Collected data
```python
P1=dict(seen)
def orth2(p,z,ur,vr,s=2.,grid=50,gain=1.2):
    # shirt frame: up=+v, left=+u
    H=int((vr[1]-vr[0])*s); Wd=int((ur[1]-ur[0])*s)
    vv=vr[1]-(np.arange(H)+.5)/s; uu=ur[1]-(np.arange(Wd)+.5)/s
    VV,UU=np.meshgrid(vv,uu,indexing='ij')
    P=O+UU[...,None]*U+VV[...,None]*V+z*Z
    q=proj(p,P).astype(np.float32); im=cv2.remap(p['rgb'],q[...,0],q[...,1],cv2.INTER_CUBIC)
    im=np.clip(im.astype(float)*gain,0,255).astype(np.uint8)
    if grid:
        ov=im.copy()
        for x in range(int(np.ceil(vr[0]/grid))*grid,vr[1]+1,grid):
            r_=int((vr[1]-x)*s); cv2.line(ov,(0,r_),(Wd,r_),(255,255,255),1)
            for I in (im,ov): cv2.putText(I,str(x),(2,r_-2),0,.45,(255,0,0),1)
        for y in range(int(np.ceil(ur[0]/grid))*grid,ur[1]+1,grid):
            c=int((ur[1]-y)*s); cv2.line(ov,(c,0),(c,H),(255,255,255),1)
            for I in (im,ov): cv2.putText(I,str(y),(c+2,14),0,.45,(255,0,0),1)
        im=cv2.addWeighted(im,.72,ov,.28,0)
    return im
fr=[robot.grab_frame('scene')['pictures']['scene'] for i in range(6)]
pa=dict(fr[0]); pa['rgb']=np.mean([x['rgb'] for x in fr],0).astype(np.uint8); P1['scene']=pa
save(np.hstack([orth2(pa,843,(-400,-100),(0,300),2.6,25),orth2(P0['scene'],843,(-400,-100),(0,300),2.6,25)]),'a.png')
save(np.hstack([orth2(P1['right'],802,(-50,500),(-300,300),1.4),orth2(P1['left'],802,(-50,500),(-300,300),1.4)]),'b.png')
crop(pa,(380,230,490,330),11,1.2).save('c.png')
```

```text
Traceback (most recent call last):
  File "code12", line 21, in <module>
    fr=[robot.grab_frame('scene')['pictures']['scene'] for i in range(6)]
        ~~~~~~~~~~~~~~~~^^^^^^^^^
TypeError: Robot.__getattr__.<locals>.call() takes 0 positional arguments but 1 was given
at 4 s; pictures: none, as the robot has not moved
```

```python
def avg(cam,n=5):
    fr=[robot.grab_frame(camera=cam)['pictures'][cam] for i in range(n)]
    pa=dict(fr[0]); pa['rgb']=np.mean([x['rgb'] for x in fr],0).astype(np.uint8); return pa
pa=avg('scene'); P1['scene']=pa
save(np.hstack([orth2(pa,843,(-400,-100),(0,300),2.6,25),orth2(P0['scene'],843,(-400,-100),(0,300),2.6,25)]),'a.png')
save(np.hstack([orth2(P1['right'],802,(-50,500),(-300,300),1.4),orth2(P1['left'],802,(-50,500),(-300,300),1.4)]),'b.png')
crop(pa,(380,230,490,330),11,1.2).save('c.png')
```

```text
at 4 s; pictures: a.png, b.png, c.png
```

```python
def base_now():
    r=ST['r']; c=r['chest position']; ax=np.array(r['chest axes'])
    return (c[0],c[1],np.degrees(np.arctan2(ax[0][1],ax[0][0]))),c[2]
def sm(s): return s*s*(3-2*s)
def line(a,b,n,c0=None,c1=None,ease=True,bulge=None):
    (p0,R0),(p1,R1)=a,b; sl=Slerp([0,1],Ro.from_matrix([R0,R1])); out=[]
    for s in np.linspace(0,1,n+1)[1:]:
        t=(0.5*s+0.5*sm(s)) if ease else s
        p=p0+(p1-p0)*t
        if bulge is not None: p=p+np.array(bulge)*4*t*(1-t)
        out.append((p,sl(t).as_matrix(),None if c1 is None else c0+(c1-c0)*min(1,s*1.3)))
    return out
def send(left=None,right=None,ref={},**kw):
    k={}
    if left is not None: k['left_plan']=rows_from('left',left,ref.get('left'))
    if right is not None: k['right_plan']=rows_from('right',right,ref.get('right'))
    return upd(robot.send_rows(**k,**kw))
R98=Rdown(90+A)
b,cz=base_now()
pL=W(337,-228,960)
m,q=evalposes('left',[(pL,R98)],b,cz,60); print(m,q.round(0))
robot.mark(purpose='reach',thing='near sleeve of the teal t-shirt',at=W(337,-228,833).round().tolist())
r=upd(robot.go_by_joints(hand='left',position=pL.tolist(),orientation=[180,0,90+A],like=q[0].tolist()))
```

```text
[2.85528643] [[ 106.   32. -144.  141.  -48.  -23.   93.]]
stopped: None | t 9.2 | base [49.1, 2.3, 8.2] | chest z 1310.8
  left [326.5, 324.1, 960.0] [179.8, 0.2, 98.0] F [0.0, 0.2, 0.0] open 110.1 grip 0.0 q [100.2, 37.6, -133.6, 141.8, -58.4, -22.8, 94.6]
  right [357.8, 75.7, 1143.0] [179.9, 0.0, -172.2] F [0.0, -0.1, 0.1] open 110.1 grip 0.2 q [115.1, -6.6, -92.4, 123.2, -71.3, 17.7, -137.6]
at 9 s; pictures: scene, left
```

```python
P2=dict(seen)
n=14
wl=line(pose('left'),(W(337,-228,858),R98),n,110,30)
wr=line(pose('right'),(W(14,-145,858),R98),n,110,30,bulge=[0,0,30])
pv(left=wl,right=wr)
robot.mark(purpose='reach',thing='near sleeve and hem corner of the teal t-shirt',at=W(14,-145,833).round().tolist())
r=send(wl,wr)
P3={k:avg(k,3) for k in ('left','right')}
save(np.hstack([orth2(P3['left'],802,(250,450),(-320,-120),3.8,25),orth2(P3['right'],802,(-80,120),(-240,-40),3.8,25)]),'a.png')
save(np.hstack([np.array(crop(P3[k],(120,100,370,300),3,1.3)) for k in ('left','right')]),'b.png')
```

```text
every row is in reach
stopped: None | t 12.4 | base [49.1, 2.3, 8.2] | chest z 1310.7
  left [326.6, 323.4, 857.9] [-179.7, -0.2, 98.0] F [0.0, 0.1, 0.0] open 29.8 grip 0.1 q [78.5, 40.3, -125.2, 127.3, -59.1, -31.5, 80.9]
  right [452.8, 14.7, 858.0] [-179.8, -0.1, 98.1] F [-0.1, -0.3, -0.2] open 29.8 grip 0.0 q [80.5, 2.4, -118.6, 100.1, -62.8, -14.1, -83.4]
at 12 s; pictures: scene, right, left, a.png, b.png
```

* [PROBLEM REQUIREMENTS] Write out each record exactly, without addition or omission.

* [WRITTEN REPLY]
```python
P1=dict(seen)
def orth2(p,z,ur,vr,s=2.,grid=50,gain=1.2):
    # shirt frame: up=+v, left=+u
    H=int((vr[1]-vr[0])*s); Wd=int((ur[1]-ur[0])*s)
    vv=vr[1]-(np.arange(H)+.5)/s; uu=ur[1]-(np.arange(Wd)+.5)/s
    VV,UU=np.meshgrid(vv,uu,indexing='ij')
    P=O+UU[...,None]*U+VV[...,None]*V+z*Z
    q=proj(p,P).astype(np.float32); im=cv2.remap(p['rgb'],q[...,0],q[...,1],cv2.INTER_CUBIC)
    im=np.clip(im.astype(float)*gain,0,255).astype(np.uint8)
    if grid:
        ov=im.copy()
        for x in range(int(np.ceil(vr[0]/grid))*grid,vr[1]+1,grid):
            r_=int((vr[1]-x)*s); cv2.line(ov,(0,r_),(Wd,r_),(255,255,255),1)
            for I in (im,ov): cv2.putText(I,str(x),(2,r_-2),0,.45,(255,0,0),1)
        for y in range(int(np.ceil(ur[0]/grid))*grid,ur[1]+1,grid):
            c=int((ur[1]-y)*s); cv2.line(ov,(c,0),(c,H),(255,255,255),1)
            for I in (im,ov): cv2.putText(I,str(y),(c+2,14),0,.45,(255,0,0),1)
        im=cv2.addWeighted(im,.72,ov,.28,0)
    return im
fr=[robot.grab_frame('scene')['pictures']['scene'] for i in range(6)]
pa=dict(fr[0]); pa['rgb']=np.mean([x['rgb'] for x in fr],0).astype(np.uint8); P1['scene']=pa
save(np.hstack([orth2(pa,843,(-400,-100),(0,300),2.6,25),orth2(P0['scene'],843,(-400,-100),(0,300),2.6,25)]),'a.png')
save(np.hstack([orth2(P1['right'],802,(-50,500),(-300,300),1.4),orth2(P1['left'],802,(-50,500),(-300,300),1.4)]),'b.png')
crop(pa,(380,230,490,330),11,1.2).save('c.png')
```

```text
Traceback (most recent call last):
  File "code12", line 21, in <module>
    fr=[robot.grab_frame('scene')['pictures']['scene'] for i in range(6)]
        ~~~~~~~~~~~~~~~~^^^^^^^^^
TypeError: Robot.__getattr__.<locals>.call() takes 0 positional arguments but 1 was given
at 4 s; pictures: none, as the robot has not moved
```

```python
def avg(cam,n=5):
    fr=[robot.grab_frame(camera=cam)['pictures'][cam] for i in range(n)]
    pa=dict(fr[0]); pa['rgb']=np.mean([x['rgb'] for x in fr],0).astype(np.uint8); return pa
pa=avg('scene'); P1['scene']=pa
save(np.hstack([orth2(pa,843,(-400,-100),(0,300),2.6,25),orth2(P0['scene'],843,(-400,-100),(0,300),2.6,25)]),'a.png')
save(np.hstack([orth2(P1['right'],802,(-50,500),(-300,300),1.4),orth2(P1['left'],802,(-50,500),(-300,300),1.4)]),'b.png')
crop(pa,(380,230,490,330),11,1.2).save('c.png')
```

```text
at 4 s; pictures: a.png, b.png, c.png
```

```python
def base_now():
    r=ST['r']; c=r['chest position']; ax=np.array(r['chest axes'])
    return (c[0],c[1],np.degrees(np.arctan2(ax[0][1],ax[0][0]))),c[2]
def sm(s): return s*s*(3-2*s)
def line(a,b,n,c0=None,c1=None,ease=True,bulge=None):
    (p0,R0),(p1,R1)=a,b; sl=Slerp([0,1],Ro.from_matrix([R0,R1])); out=[]
    for s in np.linspace(0,1,n+1)[1:]:
        t=(0.5*s+0.5*sm(s)) if ease else s
        p=p0+(p1-p0)*t
        if bulge is not None: p=p+np.array(bulge)*4*t*(1-t)
        out.append((p,sl(t).as_matrix(),None if c1 is None else c0+(c1-c0)*min(1,s*1.3)))
    return out
def send(left=None,right=None,ref={},**kw):
    k={}
    if left is not None: k['left_plan']=rows_from('left',left,ref.get('left'))
    if right is not None: k['right_plan']=rows_from('right',right,ref.get('right'))
    return upd(robot.send_rows(**k,**kw))
R98=Rdown(90+A)
b,cz=base_now()
pL=W(337,-228,960)
m,q=evalposes('left',[(pL,R98)],b,cz,60); print(m,q.round(0))
robot.mark(purpose='reach',thing='near sleeve of the teal t-shirt',at=W(337,-228,833).round().tolist())
r=upd(robot.go_by_joints(hand='left',position=pL.tolist(),orientation=[180,0,90+A],like=q[0].tolist()))
```

```text
[2.85528643] [[ 106.   32. -144.  141.  -48.  -23.   93.]]
stopped: None | t 9.2 | base [49.1, 2.3, 8.2] | chest z 1310.8
  left [326.5, 324.1, 960.0] [179.8, 0.2, 98.0] F [0.0, 0.2, 0.0] open 110.1 grip 0.0 q [100.2, 37.6, -133.6, 141.8, -58.4, -22.8, 94.6]
  right [357.8, 75.7, 1143.0] [179.9, 0.0, -172.2] F [0.0, -0.1, 0.1] open 110.1 grip 0.2 q [115.1, -6.6, -92.4, 123.2, -71.3, 17.7, -137.6]
at 9 s; pictures: scene, left
```

```python
P2=dict(seen)
n=14
wl=line(pose('left'),(W(337,-228,858),R98),n,110,30)
wr=line(pose('right'),(W(14,-145,858),R98),n,110,30,bulge=[0,0,30])
pv(left=wl,right=wr)
robot.mark(purpose='reach',thing='near sleeve and hem corner of the teal t-shirt',at=W(14,-145,833).round().tolist())
r=send(wl,wr)
P3={k:avg(k,3) for k in ('left','right')}
save(np.hstack([orth2(P3['left'],802,(250,450),(-320,-120),3.8,25),orth2(P3['right'],802,(-80,120),(-240,-40),3.8,25)]),'a.png')
save(np.hstack([np.array(crop(P3[k],(120,100,370,300),3,1.3)) for k in ('left','right')]),'b.png')
```

```text
every row is in reach
stopped: None | t 12.4 | base [49.1, 2.3, 8.2] | chest z 1310.7
  left [326.6, 323.4, 857.9] [-179.7, -0.2, 98.0] F [0.0, 0.1, 0.0] open 29.8 grip 0.1 q [78.5, 40.3, -125.2, 127.3, -59.1, -31.5, 80.9]
  right [452.8, 14.7, 858.0] [-179.8, -0.1, 98.1] F [-0.1, -0.3, -0.2] open 29.8 grip 0.0 q [80.5, 2.4, -118.6, 100.1, -62.8, -14.1, -83.4]
at 12 s; pictures: scene, right, left, a.png, b.png
```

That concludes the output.